В конце концов чего я достиг? Не станем скрывать от себя крайне странного результата: я сообщил добродетели новую привлекательность, она действует как нечто запрещенное. Против нее направлена наша утонченнейшая честность, она засолена в «cum grano salis» [194]угрызений научной совести; от нее отдает какой-то старомодностью и антиками, так что теперь она наконец привлекает рафинированных и возбуждает их любопытство, короче говоря, она действует как порок. Только теперь, когда мы узнали, что все есть только ложь и видимость, мы получили снова право на эту прекраснейшую из форм лжи – на ложь добродетели. Нет больше инстанции, которая была бы вправе запретить ее нам: только после того как мы вскрыли сущность добродетели как известной формы имморальности, она снова узаконена, она водворена на надлежащее место и уравнена в правах в соответствии с ее основным значением, она составляет часть коренной безнравственности всего существующего – как первостепенный продукт роскоши, как самая высокомерная, самая драгоценная и самая редкостная форма порока. Мы разгладили ее морщины и сорвали с нее духовное облачение, мы избавили ее от навязчивости толпы, освободили ее от бессмысленного оцепенения, пустого взгляда, высокой прически, иератической мускулатуры.
Повредил ли я этим добродетели?.. Так же мало, как анархисты – властителям: именно с тех пор, как в них стали стрелять, они снова прочно сидят на своем троне… Ибо так было всегда, и всегда будет так: нельзя какой-нибудь вещи принести большей пользы, как преследуя ее и травя ее всеми собаками… Это сделал я.
Начать с того, чтобы уничтожить слово «идеал»: критика желательностей.

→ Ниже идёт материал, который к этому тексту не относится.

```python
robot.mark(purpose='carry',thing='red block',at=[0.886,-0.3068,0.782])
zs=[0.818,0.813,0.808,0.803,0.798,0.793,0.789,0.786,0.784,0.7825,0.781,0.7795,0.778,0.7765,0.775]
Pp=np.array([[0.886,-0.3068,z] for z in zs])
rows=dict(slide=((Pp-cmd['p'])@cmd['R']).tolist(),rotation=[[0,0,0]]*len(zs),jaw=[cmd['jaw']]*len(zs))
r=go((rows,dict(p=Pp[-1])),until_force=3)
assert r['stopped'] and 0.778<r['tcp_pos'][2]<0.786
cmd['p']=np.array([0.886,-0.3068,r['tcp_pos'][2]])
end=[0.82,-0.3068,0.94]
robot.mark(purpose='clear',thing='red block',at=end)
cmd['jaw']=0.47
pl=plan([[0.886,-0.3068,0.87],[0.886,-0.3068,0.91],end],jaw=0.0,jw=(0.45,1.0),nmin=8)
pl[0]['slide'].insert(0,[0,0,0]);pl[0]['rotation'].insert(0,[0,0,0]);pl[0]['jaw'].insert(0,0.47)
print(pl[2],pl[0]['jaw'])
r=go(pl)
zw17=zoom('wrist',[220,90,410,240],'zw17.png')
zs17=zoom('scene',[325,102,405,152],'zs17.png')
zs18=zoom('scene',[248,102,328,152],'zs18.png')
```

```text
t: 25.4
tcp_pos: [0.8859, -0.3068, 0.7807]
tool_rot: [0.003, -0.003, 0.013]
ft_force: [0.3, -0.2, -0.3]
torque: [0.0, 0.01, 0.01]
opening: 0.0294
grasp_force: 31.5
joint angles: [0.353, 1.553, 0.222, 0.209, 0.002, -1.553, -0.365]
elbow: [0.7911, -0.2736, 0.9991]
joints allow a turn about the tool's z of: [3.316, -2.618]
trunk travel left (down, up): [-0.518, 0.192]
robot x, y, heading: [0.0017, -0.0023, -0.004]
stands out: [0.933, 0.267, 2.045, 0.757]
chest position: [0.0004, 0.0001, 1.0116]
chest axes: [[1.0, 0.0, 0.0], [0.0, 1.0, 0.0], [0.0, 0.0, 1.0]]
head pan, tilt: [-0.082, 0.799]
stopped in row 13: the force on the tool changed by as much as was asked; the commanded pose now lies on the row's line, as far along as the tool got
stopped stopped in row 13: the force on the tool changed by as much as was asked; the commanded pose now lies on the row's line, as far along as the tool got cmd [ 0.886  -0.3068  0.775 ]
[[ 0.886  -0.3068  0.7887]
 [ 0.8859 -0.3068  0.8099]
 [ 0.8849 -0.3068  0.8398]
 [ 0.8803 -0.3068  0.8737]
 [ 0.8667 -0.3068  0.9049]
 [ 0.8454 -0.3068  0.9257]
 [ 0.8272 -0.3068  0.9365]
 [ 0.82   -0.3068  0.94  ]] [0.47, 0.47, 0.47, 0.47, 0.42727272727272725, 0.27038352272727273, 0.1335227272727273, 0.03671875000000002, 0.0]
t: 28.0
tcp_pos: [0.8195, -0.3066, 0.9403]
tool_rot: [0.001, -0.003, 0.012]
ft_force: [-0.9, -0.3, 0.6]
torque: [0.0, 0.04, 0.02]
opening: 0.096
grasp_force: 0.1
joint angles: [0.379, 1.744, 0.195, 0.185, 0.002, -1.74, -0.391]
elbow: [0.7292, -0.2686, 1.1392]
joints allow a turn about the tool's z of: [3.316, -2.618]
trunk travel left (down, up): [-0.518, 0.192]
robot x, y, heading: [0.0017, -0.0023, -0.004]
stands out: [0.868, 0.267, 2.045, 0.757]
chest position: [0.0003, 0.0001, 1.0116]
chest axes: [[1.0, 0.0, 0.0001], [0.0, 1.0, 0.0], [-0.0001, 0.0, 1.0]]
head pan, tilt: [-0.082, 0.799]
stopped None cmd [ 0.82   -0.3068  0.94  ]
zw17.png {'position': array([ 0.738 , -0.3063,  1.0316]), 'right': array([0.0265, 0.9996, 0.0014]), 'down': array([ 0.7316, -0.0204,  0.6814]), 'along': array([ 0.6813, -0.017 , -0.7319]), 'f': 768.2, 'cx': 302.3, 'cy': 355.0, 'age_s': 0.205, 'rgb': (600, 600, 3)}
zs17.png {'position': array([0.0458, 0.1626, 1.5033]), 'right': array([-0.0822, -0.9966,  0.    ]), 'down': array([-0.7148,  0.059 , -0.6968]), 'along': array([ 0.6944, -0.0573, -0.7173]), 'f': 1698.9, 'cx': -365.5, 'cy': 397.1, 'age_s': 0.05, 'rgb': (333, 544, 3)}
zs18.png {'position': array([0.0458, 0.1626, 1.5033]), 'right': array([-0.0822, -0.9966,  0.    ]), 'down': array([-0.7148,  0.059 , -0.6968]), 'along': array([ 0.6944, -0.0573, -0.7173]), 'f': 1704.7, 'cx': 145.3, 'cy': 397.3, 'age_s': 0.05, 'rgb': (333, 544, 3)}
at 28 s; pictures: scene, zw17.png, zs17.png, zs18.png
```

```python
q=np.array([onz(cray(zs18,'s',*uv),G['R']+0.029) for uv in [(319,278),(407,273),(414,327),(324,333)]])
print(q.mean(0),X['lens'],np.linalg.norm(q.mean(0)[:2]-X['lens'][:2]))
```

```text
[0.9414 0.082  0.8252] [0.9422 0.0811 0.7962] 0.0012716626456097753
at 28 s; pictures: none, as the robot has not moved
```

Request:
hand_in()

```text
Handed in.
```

Только очень немногие отдают себе отчет в том, что включает в себе точка зрения желательности, всякое «таково оно должно было быть, но оно не таково» или даже «так оно должно было бы быть» – осуждение общего хода вещей. Ибо в этом последнем нет ничего изолированного: самое малое является носителем целого, на твоей маленькой несправедливости возведено все здание будущего; всякая критика, которая касается самого малого, осуждает одновременно и все целое. Если мы, далее, допустим, что моральная норма, как полагал это даже Кант, никогда вполне не осуществляется и постоянно возвышалась над действительностью в виде некоторого рода потустороннего мира, который никогда с ней не смешивается, то мораль заключала бы в себе суждение о целом, которое позволяло бы, однако, спросить: откуда она берет право на это? Каким образом часть берет на себя смелость в данном случае играть роль судьи по отношению к целому? И если бы эти моральный суд и недовольство действительностью были, как это утверждали, неискоренимым инстинктом, то не являлся ли бы, может быть, тогда этот инстинкт одной из неискоренимых глупостей и в то же время нескромностей нашей species [195]? Но, утверждая это, мы совершаем именно то, что мы порицаем; точка зрения желательности, незаконной игры в суд составляет принадлежность хода вещей точно так же, как и всякая несправедливость и всякое несовершенство, – тут именно и проявляется наше представление о «совершенстве», не находящее себе удовлетворения. Всякое влечение, ищущее удовлетворения, является выражением недовольства данным положением вещей. А в самом деле? Не составлено ли мировое целое сплошь из недовольных частей, которые все движутся стремлением к желательному, не сводится ли «сам мировой ход вещей» именно к такому «прочь отсюда! прочь от действительности!»? Не есть ли «ход вещей» сама вечная неудовлетворенность? Может быть, желательность и есть сама движущая сила? Может быть, она – Deus?